1.生まれ持った遺伝の影響

猫の性格には、親から受け継ぐ「遺伝」の要素が大きく関わります。人でも、穏やかな性格の親からは落ち着いた子どもが生まれやすいように、猫も同じように性質を引き継ぐことがあるのです。
とくに純血種ではその傾向が顕著で、たとえばシャム猫は甘えん坊な子が多い傾向があり、メインクーンは落ち着いて大らかな子が多いといわれます。
もちろんすべてが遺伝で決まるわけではありませんが、「スタートライン」としての気質は生まれつき備わっていると考えると理解しやすいです。
2.幼少期の育ち方

生後2~9週の「社会化期」は、猫にとって性格の土台をつくる重要な時期です。
この頃に母猫や兄弟と過ごす時間が十分にあると、他の猫や人との関わり方を自然に学ぶことができますが、逆にこの時期にひとりで過ごしてしまうと、警戒心が強くなりやすいと言われています。
子猫の頃に人の手でやさしく遊んでもらった猫は、人に対して安心感を抱きやすくなります。

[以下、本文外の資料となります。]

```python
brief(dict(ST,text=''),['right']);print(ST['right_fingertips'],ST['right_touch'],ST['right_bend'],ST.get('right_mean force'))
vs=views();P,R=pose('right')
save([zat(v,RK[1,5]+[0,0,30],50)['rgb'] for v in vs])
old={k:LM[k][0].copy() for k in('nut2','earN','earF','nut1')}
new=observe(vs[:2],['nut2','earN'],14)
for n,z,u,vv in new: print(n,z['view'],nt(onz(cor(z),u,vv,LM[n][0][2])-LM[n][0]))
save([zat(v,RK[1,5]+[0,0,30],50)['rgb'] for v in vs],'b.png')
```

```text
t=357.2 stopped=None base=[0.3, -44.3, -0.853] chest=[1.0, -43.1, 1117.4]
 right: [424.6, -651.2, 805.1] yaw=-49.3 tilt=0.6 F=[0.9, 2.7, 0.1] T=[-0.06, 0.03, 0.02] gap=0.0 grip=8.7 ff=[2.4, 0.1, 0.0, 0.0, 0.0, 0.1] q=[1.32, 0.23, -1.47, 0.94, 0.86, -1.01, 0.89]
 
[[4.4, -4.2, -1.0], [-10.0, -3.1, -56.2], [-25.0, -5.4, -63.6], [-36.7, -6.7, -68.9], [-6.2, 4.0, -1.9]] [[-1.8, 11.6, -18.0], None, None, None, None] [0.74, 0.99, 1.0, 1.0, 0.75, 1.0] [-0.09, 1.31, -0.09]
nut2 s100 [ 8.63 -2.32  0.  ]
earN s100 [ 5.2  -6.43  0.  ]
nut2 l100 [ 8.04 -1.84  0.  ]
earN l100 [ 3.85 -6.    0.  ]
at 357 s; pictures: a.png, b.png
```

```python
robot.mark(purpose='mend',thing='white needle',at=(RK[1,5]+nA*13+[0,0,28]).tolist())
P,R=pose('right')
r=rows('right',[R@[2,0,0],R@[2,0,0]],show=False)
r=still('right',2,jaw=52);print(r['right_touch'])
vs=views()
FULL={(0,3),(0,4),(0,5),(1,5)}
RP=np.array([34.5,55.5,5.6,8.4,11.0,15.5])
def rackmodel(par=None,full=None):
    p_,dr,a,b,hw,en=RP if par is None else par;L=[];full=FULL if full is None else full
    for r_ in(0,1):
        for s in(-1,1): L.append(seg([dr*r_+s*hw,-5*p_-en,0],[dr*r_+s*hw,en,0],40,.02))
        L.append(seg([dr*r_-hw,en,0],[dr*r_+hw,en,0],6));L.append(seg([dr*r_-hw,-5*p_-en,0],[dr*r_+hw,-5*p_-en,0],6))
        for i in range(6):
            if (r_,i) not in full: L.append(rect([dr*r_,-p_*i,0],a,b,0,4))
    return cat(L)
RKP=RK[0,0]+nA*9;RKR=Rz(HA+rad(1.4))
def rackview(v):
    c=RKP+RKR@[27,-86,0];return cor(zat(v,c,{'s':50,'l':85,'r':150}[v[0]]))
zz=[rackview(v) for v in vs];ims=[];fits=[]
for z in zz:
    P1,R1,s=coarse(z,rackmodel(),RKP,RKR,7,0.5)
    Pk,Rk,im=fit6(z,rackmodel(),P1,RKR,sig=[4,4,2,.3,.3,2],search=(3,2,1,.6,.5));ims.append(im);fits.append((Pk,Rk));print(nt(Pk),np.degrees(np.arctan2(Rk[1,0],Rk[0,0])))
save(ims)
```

一方で、あまり人と触れ合わなかった猫は、大人になってからも距離をとる傾向が残ることがあるのです。
子どもが小学校で友達との関係を学ぶのと同じように、猫もこの時期に「社会」を経験することが大切だといえます。
3.飼い主との関わり方

成長してからの猫の性格を大きく形づくるのは、飼い主との日々の接し方です。
いつも穏やかな声で愛猫の名前を呼び、スキンシップを丁寧に重ねていくと、猫は「この人は安心できる」と感じやすくなります。
反対に、急な大声や無理な抱っこが続くと、怖がりな一面が強調されることもあります。
猫は人の感情を敏感に感じ取るので、機嫌の良し悪しを表情や動きから読み取るのが得意です。まるで鏡のように飼い主の雰囲気を映すこともあるでしょう。
「自分の行動が猫の性格を少しずつ形づくっている」と考えると、お互いが居心地の良い存在でいられるように思いやりをもって接したいですね。
4.環境や暮らし方

猫の性格は、どんな環境で暮らしているかによっても変化します。静かな家庭で安心できる隠れ場所があると、猫は落ち着いた性格になりやすい傾向があります。
一方で、物音が絶えずにぎやかな環境だと、刺激に敏感になりやすいでしょう。人も静かな図書館にいるときと、にぎやかな遊園地にいるときでは気分が変わるように、猫も周囲の環境から大きな影響を受けるのです。
まとめ

猫の性格は、「遺伝」「幼少期の経験」「飼い主との関係」「暮らす環境」という4つの要因が重なり合って形成されます。
どれかひとつだけで決まるのではなく、「生まれ持った気質」に「その後の育ちや暮らし」が積み重なって、唯一無二の個性が生まれるのです。
だからこそ「うちの子はどうしてこうなんだろう」と思ったとき、その背景を探ると理解が深まり、より優しい目で接することができます。
完璧な性格を目指す必要はありません。大切なのは、その子らしさを尊重しながら安心できる毎日を整えてあげることです。
そうすることで、猫は自分らしい性格をのびのびと発揮し、飼い主との絆もいっそう強まっていくでしょう。